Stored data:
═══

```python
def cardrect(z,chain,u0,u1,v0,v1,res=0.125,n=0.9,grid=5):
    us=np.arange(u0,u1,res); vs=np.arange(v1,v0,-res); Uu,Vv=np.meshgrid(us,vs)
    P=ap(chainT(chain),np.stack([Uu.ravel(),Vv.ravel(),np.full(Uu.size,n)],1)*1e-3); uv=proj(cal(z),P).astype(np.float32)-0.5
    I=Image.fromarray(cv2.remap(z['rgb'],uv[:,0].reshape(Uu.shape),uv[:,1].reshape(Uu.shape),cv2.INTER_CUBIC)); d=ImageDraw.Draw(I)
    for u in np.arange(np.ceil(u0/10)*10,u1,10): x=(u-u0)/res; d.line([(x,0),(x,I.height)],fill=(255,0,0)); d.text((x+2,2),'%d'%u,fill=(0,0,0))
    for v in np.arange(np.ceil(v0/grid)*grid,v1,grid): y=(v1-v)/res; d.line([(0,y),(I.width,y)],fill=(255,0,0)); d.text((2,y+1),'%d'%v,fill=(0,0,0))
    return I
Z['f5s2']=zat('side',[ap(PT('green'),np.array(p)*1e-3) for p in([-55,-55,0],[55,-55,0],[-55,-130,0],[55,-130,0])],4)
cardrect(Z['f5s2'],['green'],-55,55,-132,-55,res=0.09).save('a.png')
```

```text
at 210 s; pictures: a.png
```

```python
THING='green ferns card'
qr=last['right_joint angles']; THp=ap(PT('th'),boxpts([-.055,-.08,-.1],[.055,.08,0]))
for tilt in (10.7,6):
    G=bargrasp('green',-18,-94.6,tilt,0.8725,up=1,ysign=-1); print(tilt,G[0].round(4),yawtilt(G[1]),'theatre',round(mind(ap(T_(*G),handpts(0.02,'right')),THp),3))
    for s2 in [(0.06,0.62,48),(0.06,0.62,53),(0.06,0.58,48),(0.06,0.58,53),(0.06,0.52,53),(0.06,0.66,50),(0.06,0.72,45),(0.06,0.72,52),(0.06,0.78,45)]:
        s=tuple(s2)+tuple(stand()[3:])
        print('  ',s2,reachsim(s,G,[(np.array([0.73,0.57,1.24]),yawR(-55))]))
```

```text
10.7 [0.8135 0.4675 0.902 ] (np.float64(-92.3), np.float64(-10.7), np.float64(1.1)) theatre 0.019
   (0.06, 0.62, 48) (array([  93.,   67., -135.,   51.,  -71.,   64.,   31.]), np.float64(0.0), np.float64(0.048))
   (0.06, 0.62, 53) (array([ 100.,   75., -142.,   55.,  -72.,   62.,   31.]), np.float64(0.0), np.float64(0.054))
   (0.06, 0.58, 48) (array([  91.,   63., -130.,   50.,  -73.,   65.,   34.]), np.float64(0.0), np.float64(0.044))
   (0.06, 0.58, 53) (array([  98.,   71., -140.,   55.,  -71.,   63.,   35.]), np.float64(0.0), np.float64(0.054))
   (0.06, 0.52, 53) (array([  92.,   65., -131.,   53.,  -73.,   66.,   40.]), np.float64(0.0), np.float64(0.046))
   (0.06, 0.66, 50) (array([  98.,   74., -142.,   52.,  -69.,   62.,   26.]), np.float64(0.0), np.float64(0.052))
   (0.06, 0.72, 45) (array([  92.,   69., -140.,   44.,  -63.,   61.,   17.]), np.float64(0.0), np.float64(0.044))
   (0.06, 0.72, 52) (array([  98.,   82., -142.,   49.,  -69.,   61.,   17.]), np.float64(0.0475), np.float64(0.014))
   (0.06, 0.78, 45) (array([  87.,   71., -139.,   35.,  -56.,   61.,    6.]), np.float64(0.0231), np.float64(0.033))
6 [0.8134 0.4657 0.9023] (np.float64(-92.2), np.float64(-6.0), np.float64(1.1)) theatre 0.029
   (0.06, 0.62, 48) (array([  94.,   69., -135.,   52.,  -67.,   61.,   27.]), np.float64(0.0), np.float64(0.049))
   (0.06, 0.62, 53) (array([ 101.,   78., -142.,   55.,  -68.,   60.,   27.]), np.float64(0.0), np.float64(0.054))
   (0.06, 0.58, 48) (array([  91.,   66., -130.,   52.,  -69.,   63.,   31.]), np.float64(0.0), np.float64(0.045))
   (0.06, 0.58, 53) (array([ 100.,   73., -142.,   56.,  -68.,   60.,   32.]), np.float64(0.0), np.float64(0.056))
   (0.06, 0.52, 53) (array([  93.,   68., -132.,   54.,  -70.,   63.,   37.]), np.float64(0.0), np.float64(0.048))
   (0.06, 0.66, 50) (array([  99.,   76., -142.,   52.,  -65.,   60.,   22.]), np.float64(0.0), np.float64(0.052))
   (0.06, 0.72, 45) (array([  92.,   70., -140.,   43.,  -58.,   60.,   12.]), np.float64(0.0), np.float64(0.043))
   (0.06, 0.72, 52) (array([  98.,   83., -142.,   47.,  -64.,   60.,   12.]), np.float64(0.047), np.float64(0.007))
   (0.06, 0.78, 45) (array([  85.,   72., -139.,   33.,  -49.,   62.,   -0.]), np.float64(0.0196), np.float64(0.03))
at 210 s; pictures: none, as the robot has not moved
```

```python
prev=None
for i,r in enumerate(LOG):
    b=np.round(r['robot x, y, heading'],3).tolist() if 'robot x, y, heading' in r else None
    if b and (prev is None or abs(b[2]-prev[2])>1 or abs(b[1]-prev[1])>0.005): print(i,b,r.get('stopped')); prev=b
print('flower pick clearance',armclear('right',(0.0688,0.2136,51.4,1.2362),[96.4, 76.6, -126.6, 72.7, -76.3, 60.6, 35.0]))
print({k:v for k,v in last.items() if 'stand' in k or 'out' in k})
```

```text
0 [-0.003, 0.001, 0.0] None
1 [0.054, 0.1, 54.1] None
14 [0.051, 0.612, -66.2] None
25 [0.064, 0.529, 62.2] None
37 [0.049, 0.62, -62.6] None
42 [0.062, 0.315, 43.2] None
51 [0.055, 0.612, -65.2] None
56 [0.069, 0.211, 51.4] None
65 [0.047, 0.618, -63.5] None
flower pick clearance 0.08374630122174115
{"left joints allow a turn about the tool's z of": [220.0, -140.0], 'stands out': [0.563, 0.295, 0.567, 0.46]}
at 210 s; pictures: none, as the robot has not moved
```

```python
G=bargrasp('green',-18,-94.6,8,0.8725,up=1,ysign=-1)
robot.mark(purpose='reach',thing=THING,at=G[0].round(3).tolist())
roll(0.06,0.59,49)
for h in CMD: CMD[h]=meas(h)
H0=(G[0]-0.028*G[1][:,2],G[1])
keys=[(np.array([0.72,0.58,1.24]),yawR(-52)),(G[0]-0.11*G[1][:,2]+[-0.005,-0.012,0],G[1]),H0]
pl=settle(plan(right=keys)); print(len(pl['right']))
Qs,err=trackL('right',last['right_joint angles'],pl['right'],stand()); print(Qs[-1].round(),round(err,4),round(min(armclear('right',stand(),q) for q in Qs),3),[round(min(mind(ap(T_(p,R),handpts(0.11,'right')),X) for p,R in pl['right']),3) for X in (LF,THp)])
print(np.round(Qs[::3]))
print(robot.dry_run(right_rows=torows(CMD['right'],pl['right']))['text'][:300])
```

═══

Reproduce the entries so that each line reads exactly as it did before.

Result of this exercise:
```python
def cardrect(z,chain,u0,u1,v0,v1,res=0.125,n=0.9,grid=5):
    us=np.arange(u0,u1,res); vs=np.arange(v1,v0,-res); Uu,Vv=np.meshgrid(us,vs)
    P=ap(chainT(chain),np.stack([Uu.ravel(),Vv.ravel(),np.full(Uu.size,n)],1)*1e-3); uv=proj(cal(z),P).astype(np.float32)-0.5
    I=Image.fromarray(cv2.remap(z['rgb'],uv[:,0].reshape(Uu.shape),uv[:,1].reshape(Uu.shape),cv2.INTER_CUBIC)); d=ImageDraw.Draw(I)
    for u in np.arange(np.ceil(u0/10)*10,u1,10): x=(u-u0)/res; d.line([(x,0),(x,I.height)],fill=(255,0,0)); d.text((x+2,2),'%d'%u,fill=(0,0,0))
    for v in np.arange(np.ceil(v0/grid)*grid,v1,grid): y=(v1-v)/res; d.line([(0,y),(I.width,y)],fill=(255,0,0)); d.text((2,y+1),'%d'%v,fill=(0,0,0))
    return I
Z['f5s2']=zat('side',[ap(PT('green'),np.array(p)*1e-3) for p in([-55,-55,0],[55,-55,0],[-55,-130,0],[55,-130,0])],4)
cardrect(Z['f5s2'],['green'],-55,55,-132,-55,res=0.09).save('a.png')
```

```text
at 210 s; pictures: a.png
```

```python
THING='green ferns card'
qr=last['right_joint angles']; THp=ap(PT('th'),boxpts([-.055,-.08,-.1],[.055,.08,0]))
for tilt in (10.7,6):
    G=bargrasp('green',-18,-94.6,tilt,0.8725,up=1,ysign=-1); print(tilt,G[0].round(4),yawtilt(G[1]),'theatre',round(mind(ap(T_(*G),handpts(0.02,'right')),THp),3))
    for s2 in [(0.06,0.62,48),(0.06,0.62,53),(0.06,0.58,48),(0.06,0.58,53),(0.06,0.52,53),(0.06,0.66,50),(0.06,0.72,45),(0.06,0.72,52),(0.06,0.78,45)]:
        s=tuple(s2)+tuple(stand()[3:])
        print('  ',s2,reachsim(s,G,[(np.array([0.73,0.57,1.24]),yawR(-55))]))
```

```text
10.7 [0.8135 0.4675 0.902 ] (np.float64(-92.3), np.float64(-10.7), np.float64(1.1)) theatre 0.019
   (0.06, 0.62, 48) (array([  93.,   67., -135.,   51.,  -71.,   64.,   31.]), np.float64(0.0), np.float64(0.048))
   (0.06, 0.62, 53) (array([ 100.,   75., -142.,   55.,  -72.,   62.,   31.]), np.float64(0.0), np.float64(0.054))
   (0.06, 0.58, 48) (array([  91.,   63., -130.,   50.,  -73.,   65.,   34.]), np.float64(0.0), np.float64(0.044))
   (0.06, 0.58, 53) (array([  98.,   71., -140.,   55.,  -71.,   63.,   35.]), np.float64(0.0), np.float64(0.054))
   (0.06, 0.52, 53) (array([  92.,   65., -131.,   53.,  -73.,   66.,   40.]), np.float64(0.0), np.float64(0.046))
   (0.06, 0.66, 50) (array([  98.,   74., -142.,   52.,  -69.,   62.,   26.]), np.float64(0.0), np.float64(0.052))
   (0.06, 0.72, 45) (array([  92.,   69., -140.,   44.,  -63.,   61.,   17.]), np.float64(0.0), np.float64(0.044))
   (0.06, 0.72, 52) (array([  98.,   82., -142.,   49.,  -69.,   61.,   17.]), np.float64(0.0475), np.float64(0.014))
   (0.06, 0.78, 45) (array([  87.,   71., -139.,   35.,  -56.,   61.,    6.]), np.float64(0.0231), np.float64(0.033))
6 [0.8134 0.4657 0.9023] (np.float64(-92.2), np.float64(-6.0), np.float64(1.1)) theatre 0.029
   (0.06, 0.62, 48) (array([  94.,   69., -135.,   52.,  -67.,   61.,   27.]), np.float64(0.0), np.float64(0.049))
   (0.06, 0.62, 53) (array([ 101.,   78., -142.,   55.,  -68.,   60.,   27.]), np.float64(0.0), np.float64(0.054))
   (0.06, 0.58, 48) (array([  91.,   66., -130.,   52.,  -69.,   63.,   31.]), np.float64(0.0), np.float64(0.045))
   (0.06, 0.58, 53) (array([ 100.,   73., -142.,   56.,  -68.,   60.,   32.]), np.float64(0.0), np.float64(0.056))
   (0.06, 0.52, 53) (array([  93.,   68., -132.,   54.,  -70.,   63.,   37.]), np.float64(0.0), np.float64(0.048))
   (0.06, 0.66, 50) (array([  99.,   76., -142.,   52.,  -65.,   60.,   22.]), np.float64(0.0), np.float64(0.052))
   (0.06, 0.72, 45) (array([  92.,   70., -140.,   43.,  -58.,   60.,   12.]), np.float64(0.0), np.float64(0.043))
   (0.06, 0.72, 52) (array([  98.,   83., -142.,   47.,  -64.,   60.,   12.]), np.float64(0.047), np.float64(0.007))
   (0.06, 0.78, 45) (array([  85.,   72., -139.,   33.,  -49.,   62.,   -0.]), np.float64(0.0196), np.float64(0.03))
at 210 s; pictures: none, as the robot has not moved
```

```python
prev=None
for i,r in enumerate(LOG):
    b=np.round(r['robot x, y, heading'],3).tolist() if 'robot x, y, heading' in r else None
    if b and (prev is None or abs(b[2]-prev[2])>1 or abs(b[1]-prev[1])>0.005): print(i,b,r.get('stopped')); prev=b
print('flower pick clearance',armclear('right',(0.0688,0.2136,51.4,1.2362),[96.4, 76.6, -126.6, 72.7, -76.3, 60.6, 35.0]))
print({k:v for k,v in last.items() if 'stand' in k or 'out' in k})
```

```text
0 [-0.003, 0.001, 0.0] None
1 [0.054, 0.1, 54.1] None
14 [0.051, 0.612, -66.2] None
25 [0.064, 0.529, 62.2] None
37 [0.049, 0.62, -62.6] None
42 [0.062, 0.315, 43.2] None
51 [0.055, 0.612, -65.2] None
56 [0.069, 0.211, 51.4] None
65 [0.047, 0.618, -63.5] None
flower pick clearance 0.08374630122174115
{"left joints allow a turn about the tool's z of": [220.0, -140.0], 'stands out': [0.563, 0.295, 0.567, 0.46]}
at 210 s; pictures: none, as the robot has not moved
```

```python
G=bargrasp('green',-18,-94.6,8,0.8725,up=1,ysign=-1)
robot.mark(purpose='reach',thing=THING,at=G[0].round(3).tolist())
roll(0.06,0.59,49)
for h in CMD: CMD[h]=meas(h)
H0=(G[0]-0.028*G[1][:,2],G[1])
keys=[(np.array([0.72,0.58,1.24]),yawR(-52)),(G[0]-0.11*G[1][:,2]+[-0.005,-0.012,0],G[1]),H0]
pl=settle(plan(right=keys)); print(len(pl['right']))
Qs,err=trackL('right',last['right_joint angles'],pl['right'],stand()); print(Qs[-1].round(),round(err,4),round(min(armclear('right',stand(),q) for q in Qs),3),[round(min(mind(ap(T_(p,R),handpts(0.11,'right')),X) for p,R in pl['right']),3) for X in (LF,THp)])
print(np.round(Qs[::3]))
print(robot.dry_run(right_rows=torows(CMD['right'],pl['right']))['text'][:300])
```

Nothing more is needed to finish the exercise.